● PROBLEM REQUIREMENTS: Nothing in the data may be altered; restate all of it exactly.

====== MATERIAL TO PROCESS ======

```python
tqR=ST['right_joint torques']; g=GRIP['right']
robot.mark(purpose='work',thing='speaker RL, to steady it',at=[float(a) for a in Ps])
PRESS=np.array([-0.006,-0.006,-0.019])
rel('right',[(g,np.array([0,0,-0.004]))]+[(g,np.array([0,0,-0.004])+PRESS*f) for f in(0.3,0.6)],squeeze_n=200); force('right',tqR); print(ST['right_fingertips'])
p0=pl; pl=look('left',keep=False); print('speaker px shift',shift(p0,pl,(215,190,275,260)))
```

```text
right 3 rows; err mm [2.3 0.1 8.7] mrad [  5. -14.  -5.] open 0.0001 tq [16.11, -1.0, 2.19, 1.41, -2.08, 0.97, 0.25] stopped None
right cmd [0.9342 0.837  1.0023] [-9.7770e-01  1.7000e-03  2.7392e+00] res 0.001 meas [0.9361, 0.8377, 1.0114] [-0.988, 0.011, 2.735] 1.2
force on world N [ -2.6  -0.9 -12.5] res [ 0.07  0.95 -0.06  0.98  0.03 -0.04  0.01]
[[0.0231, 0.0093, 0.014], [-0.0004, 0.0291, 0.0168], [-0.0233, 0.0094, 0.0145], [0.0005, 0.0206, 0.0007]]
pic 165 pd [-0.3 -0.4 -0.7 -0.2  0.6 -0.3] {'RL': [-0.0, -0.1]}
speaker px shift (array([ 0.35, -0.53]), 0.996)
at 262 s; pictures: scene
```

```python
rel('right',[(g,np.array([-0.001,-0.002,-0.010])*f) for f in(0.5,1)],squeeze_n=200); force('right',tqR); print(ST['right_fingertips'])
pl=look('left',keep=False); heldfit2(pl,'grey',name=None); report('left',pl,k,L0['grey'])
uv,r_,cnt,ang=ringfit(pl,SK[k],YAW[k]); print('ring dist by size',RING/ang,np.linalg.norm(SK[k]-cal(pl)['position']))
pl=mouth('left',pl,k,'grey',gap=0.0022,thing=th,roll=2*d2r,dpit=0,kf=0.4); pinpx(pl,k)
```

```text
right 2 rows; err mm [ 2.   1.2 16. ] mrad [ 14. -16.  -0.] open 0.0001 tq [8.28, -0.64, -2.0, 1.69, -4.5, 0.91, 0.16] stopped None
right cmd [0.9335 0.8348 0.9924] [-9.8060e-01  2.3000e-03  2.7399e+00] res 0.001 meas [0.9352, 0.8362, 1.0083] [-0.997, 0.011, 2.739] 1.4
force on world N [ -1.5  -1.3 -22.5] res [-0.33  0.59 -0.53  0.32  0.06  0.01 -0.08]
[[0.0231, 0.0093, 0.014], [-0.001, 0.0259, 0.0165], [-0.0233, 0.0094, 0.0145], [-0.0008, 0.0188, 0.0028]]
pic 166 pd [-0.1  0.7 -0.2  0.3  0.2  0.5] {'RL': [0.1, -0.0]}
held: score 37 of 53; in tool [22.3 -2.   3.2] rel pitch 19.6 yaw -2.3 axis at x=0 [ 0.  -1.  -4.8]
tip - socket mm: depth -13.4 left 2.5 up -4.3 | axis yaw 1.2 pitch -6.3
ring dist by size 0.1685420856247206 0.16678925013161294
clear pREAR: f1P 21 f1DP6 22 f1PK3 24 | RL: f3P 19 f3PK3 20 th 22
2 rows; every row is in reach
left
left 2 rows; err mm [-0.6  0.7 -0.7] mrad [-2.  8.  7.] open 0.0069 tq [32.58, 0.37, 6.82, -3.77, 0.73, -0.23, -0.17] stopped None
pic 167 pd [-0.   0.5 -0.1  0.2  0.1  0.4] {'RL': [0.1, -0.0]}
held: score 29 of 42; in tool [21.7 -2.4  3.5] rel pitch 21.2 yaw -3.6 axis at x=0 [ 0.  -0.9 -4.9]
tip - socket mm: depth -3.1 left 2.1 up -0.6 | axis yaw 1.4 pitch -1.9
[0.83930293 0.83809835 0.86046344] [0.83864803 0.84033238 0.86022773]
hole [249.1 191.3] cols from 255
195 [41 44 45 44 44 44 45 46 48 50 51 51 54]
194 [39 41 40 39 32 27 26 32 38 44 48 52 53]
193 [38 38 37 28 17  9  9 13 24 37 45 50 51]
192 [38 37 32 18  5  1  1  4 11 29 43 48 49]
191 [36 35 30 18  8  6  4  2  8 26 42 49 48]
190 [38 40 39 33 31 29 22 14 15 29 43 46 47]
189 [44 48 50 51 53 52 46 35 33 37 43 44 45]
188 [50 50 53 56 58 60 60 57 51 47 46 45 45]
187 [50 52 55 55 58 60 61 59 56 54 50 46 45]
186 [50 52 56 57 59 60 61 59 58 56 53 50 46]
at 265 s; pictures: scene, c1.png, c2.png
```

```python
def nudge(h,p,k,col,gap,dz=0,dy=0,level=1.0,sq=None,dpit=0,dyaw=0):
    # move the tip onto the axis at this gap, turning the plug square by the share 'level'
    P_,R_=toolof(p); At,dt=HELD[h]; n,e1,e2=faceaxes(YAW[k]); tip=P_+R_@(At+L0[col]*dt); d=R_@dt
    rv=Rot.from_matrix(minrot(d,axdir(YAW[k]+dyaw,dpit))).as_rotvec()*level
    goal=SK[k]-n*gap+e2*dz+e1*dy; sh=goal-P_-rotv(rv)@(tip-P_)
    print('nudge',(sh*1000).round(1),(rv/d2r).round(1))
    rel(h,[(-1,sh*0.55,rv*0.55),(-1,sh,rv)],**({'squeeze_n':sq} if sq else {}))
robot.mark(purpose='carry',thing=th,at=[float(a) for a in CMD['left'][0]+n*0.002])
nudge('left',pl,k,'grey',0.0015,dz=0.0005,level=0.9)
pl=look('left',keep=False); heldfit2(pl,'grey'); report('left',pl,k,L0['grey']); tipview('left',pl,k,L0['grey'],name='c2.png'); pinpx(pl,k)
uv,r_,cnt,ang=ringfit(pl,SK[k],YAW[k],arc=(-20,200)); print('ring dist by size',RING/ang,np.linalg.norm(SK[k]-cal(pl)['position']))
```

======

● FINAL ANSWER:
```python
tqR=ST['right_joint torques']; g=GRIP['right']
robot.mark(purpose='work',thing='speaker RL, to steady it',at=[float(a) for a in Ps])
PRESS=np.array([-0.006,-0.006,-0.019])
rel('right',[(g,np.array([0,0,-0.004]))]+[(g,np.array([0,0,-0.004])+PRESS*f) for f in(0.3,0.6)],squeeze_n=200); force('right',tqR); print(ST['right_fingertips'])
p0=pl; pl=look('left',keep=False); print('speaker px shift',shift(p0,pl,(215,190,275,260)))
```

```text
right 3 rows; err mm [2.3 0.1 8.7] mrad [  5. -14.  -5.] open 0.0001 tq [16.11, -1.0, 2.19, 1.41, -2.08, 0.97, 0.25] stopped None
right cmd [0.9342 0.837  1.0023] [-9.7770e-01  1.7000e-03  2.7392e+00] res 0.001 meas [0.9361, 0.8377, 1.0114] [-0.988, 0.011, 2.735] 1.2
force on world N [ -2.6  -0.9 -12.5] res [ 0.07  0.95 -0.06  0.98  0.03 -0.04  0.01]
[[0.0231, 0.0093, 0.014], [-0.0004, 0.0291, 0.0168], [-0.0233, 0.0094, 0.0145], [0.0005, 0.0206, 0.0007]]
pic 165 pd [-0.3 -0.4 -0.7 -0.2  0.6 -0.3] {'RL': [-0.0, -0.1]}
speaker px shift (array([ 0.35, -0.53]), 0.996)
at 262 s; pictures: scene
```

```python
rel('right',[(g,np.array([-0.001,-0.002,-0.010])*f) for f in(0.5,1)],squeeze_n=200); force('right',tqR); print(ST['right_fingertips'])
pl=look('left',keep=False); heldfit2(pl,'grey',name=None); report('left',pl,k,L0['grey'])
uv,r_,cnt,ang=ringfit(pl,SK[k],YAW[k]); print('ring dist by size',RING/ang,np.linalg.norm(SK[k]-cal(pl)['position']))
pl=mouth('left',pl,k,'grey',gap=0.0022,thing=th,roll=2*d2r,dpit=0,kf=0.4); pinpx(pl,k)
```

```text
right 2 rows; err mm [ 2.   1.2 16. ] mrad [ 14. -16.  -0.] open 0.0001 tq [8.28, -0.64, -2.0, 1.69, -4.5, 0.91, 0.16] stopped None
right cmd [0.9335 0.8348 0.9924] [-9.8060e-01  2.3000e-03  2.7399e+00] res 0.001 meas [0.9352, 0.8362, 1.0083] [-0.997, 0.011, 2.739] 1.4
force on world N [ -1.5  -1.3 -22.5] res [-0.33  0.59 -0.53  0.32  0.06  0.01 -0.08]
[[0.0231, 0.0093, 0.014], [-0.001, 0.0259, 0.0165], [-0.0233, 0.0094, 0.0145], [-0.0008, 0.0188, 0.0028]]
pic 166 pd [-0.1  0.7 -0.2  0.3  0.2  0.5] {'RL': [0.1, -0.0]}
held: score 37 of 53; in tool [22.3 -2.   3.2] rel pitch 19.6 yaw -2.3 axis at x=0 [ 0.  -1.  -4.8]
tip - socket mm: depth -13.4 left 2.5 up -4.3 | axis yaw 1.2 pitch -6.3
ring dist by size 0.1685420856247206 0.16678925013161294
clear pREAR: f1P 21 f1DP6 22 f1PK3 24 | RL: f3P 19 f3PK3 20 th 22
2 rows; every row is in reach
left
left 2 rows; err mm [-0.6  0.7 -0.7] mrad [-2.  8.  7.] open 0.0069 tq [32.58, 0.37, 6.82, -3.77, 0.73, -0.23, -0.17] stopped None
pic 167 pd [-0.   0.5 -0.1  0.2  0.1  0.4] {'RL': [0.1, -0.0]}
held: score 29 of 42; in tool [21.7 -2.4  3.5] rel pitch 21.2 yaw -3.6 axis at x=0 [ 0.  -0.9 -4.9]
tip - socket mm: depth -3.1 left 2.1 up -0.6 | axis yaw 1.4 pitch -1.9
[0.83930293 0.83809835 0.86046344] [0.83864803 0.84033238 0.86022773]
hole [249.1 191.3] cols from 255
195 [41 44 45 44 44 44 45 46 48 50 51 51 54]
194 [39 41 40 39 32 27 26 32 38 44 48 52 53]
193 [38 38 37 28 17  9  9 13 24 37 45 50 51]
192 [38 37 32 18  5  1  1  4 11 29 43 48 49]
191 [36 35 30 18  8  6  4  2  8 26 42 49 48]
190 [38 40 39 33 31 29 22 14 15 29 43 46 47]
189 [44 48 50 51 53 52 46 35 33 37 43 44 45]
188 [50 50 53 56 58 60 60 57 51 47 46 45 45]
187 [50 52 55 55 58 60 61 59 56 54 50 46 45]
186 [50 52 56 57 59 60 61 59 58 56 53 50 46]
at 265 s; pictures: scene, c1.png, c2.png
```

```python
def nudge(h,p,k,col,gap,dz=0,dy=0,level=1.0,sq=None,dpit=0,dyaw=0):
    # move the tip onto the axis at this gap, turning the plug square by the share 'level'
    P_,R_=toolof(p); At,dt=HELD[h]; n,e1,e2=faceaxes(YAW[k]); tip=P_+R_@(At+L0[col]*dt); d=R_@dt
    rv=Rot.from_matrix(minrot(d,axdir(YAW[k]+dyaw,dpit))).as_rotvec()*level
    goal=SK[k]-n*gap+e2*dz+e1*dy; sh=goal-P_-rotv(rv)@(tip-P_)
    print('nudge',(sh*1000).round(1),(rv/d2r).round(1))
    rel(h,[(-1,sh*0.55,rv*0.55),(-1,sh,rv)],**({'squeeze_n':sq} if sq else {}))
robot.mark(purpose='carry',thing=th,at=[float(a) for a in CMD['left'][0]+n*0.002])
nudge('left',pl,k,'grey',0.0015,dz=0.0005,level=0.9)
pl=look('left',keep=False); heldfit2(pl,'grey'); report('left',pl,k,L0['grey']); tipview('left',pl,k,L0['grey'],name='c2.png'); pinpx(pl,k)
uv,r_,cnt,ang=ringfit(pl,SK[k],YAW[k],arc=(-20,200)); print('ring dist by size',RING/ang,np.linalg.norm(SK[k]-cal(pl)['position']))
```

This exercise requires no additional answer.